The creditor has answered in its memorandum in opposition to the motion and at the hearing that any payments made to it via the voluntary payroll deduction agreement between the debtor and his employer after the date of the filing of the bankruptcy petition were voluntary payments which may be applied to the loan and thus not in violation of orders of this Court. The Credit Union contends that it took no act to collect its claim against the debtor. The creditor pointed out that the payroll deduction agreement was between the debtor and his employer, not between the debtor and the creditor. To have the deductions discontinued, the creditor contends, the debtor need only have executed a stop payroll deduction notice and given same to the employer.

A hearing was held, briefs were filed, and the matter was taken under advisement.

Issues

The issues to be decided are (1) whether the creditor has violated the automatic stay by receiving the post-petition wages from the payroll deduction and applying the same toward a pre-petition debt owed by the debtor to the Credit Union; (2) whether the creditor has violated the provisions of the order granting the debtor a discharge by refusing to return the deposits made pursuant to the payroll deduction; (3) and whether these violations, if established, constitute contempt.

Findings of Fact

The debtor filed his petition for bankruptcy on November 21, 1980 seeking a discharge under Section 727 of the Bankruptcy Code.2 Prior to this date the debtor had voluntarily executed an authorization for payroll deduction form to the attention of the payroll department of his employer, Dana Corporation. The form authorized Dana Corporation to deduct $80.00 per pay period (weekly) and to deposit this amount with the Dana Corporation Federal Credit Union (creditor). The authorization was revocable at the option of the debtor by written notice to the employer.

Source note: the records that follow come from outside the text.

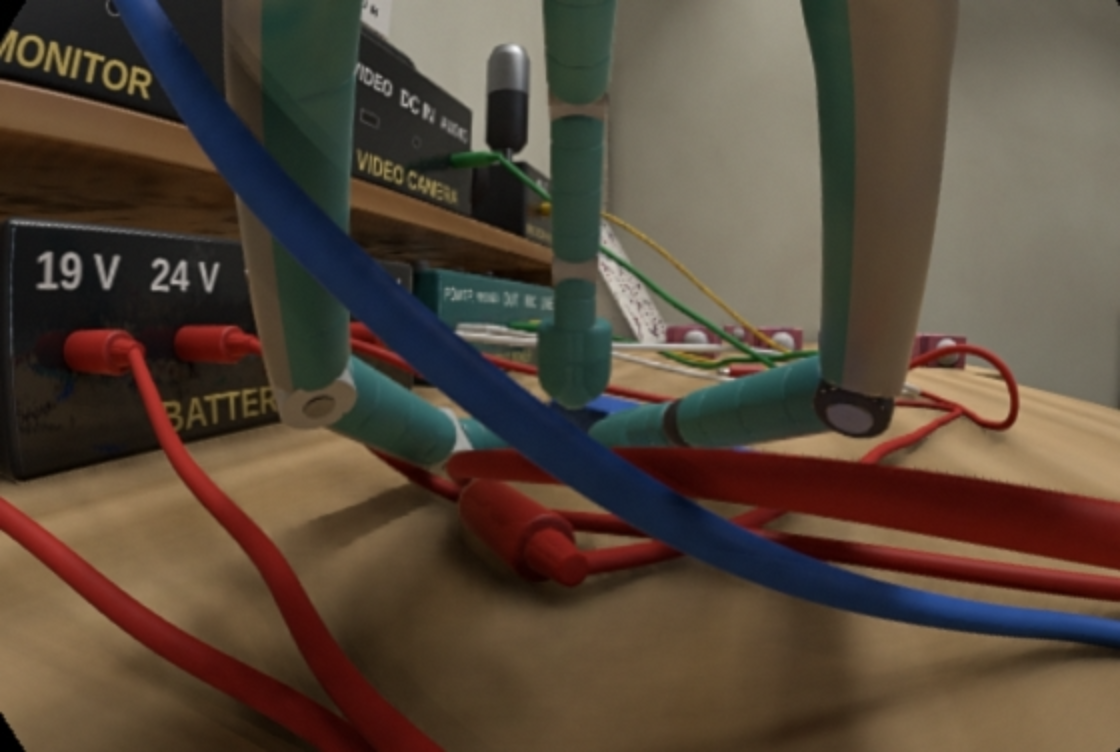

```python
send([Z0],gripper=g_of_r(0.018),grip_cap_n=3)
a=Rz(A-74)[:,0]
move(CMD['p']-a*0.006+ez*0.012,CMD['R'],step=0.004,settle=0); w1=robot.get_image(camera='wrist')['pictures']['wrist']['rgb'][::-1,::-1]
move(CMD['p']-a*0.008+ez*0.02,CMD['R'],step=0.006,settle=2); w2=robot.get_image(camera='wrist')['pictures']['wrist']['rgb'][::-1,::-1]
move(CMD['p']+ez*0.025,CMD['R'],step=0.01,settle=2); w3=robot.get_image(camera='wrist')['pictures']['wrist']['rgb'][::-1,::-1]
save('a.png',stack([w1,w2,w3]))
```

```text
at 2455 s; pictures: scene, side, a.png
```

The Dana Corporation Federal Credit Union was listed on debtor's bankruptcy schedules and received notice from the Court of the filing and of the automatic stay sent by the Court on December 5, 1980. A copy of the discharge order was sent to creditor on January 7, 1981.

The debtor executed a form to stop payroll deductions on March 2, 1981. At the time of this hearing the creditor still retained the payroll deduction deposits and had applied some of those deposits toward payments of the pre-petition debt after having received notice of the filing and the stay.

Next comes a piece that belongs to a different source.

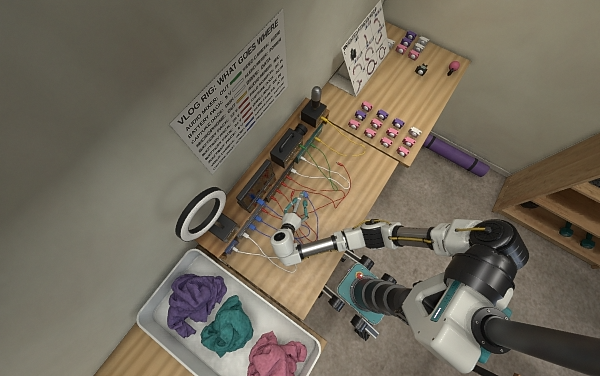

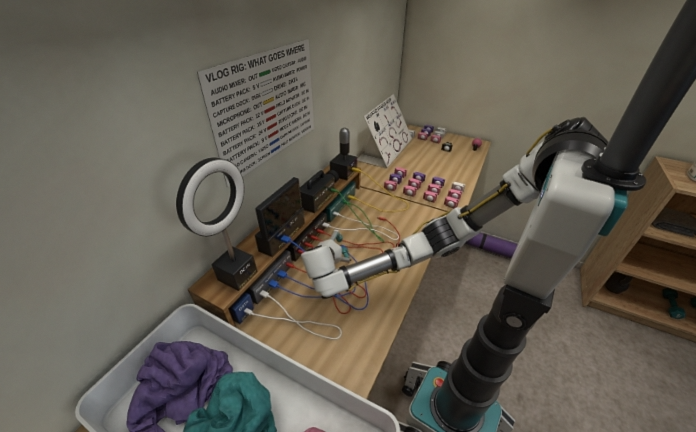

The above facts were undisputed by the parties and the Court hereby so finds.

The debtor testified that on the day he filed his petition or within a few days thereafter he went to the Credit Union with his file marked petition papers in hand in order to tell the Credit Union to stop making the deductions from his payroll check and to stop applying the deductions to his debt. He showed his bankruptcy papers to a representative of the loan department, who, according to the debtor, told the debtor that she would not be able to help the debtor with his requests and that he should call Mr. Morris, Operations Manager, who was not in at the time. The debtor did thereafter call Mr. Morris, who, according to the debtor, said that the money would be "frozen."

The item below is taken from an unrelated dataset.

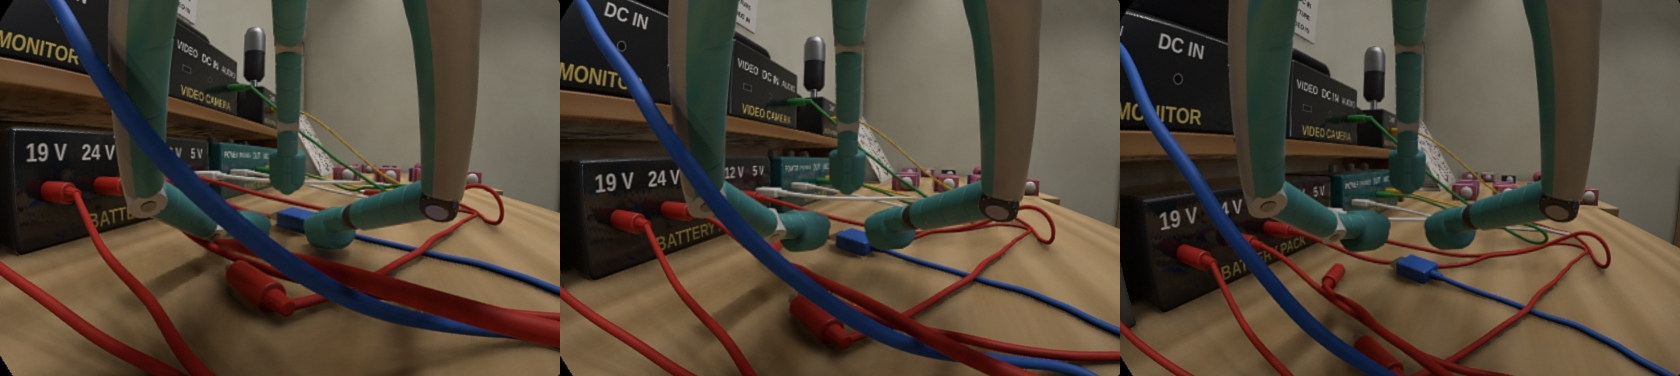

The debtor testified that once he had received his order of discharge he went to the Credit Union to withdraw the money but was told it had been applied against the debt and would not be returned to him.

Mr. Morris testified that he knew of the debtor's visit to the Credit Union and his discussion with the representative regarding stopping the deductions and not applying money to the debt. Mr. Morris acknowledged that the debtor had followed-up his visit by phone call. Mr. Morris remembered that the debtor told him he had filed his petition in bankruptcy but could not otherwise remember what they had talked about. Furthermore he could not recall saying that the money would be "frozen," and he stated that the Credit Union has no such policy.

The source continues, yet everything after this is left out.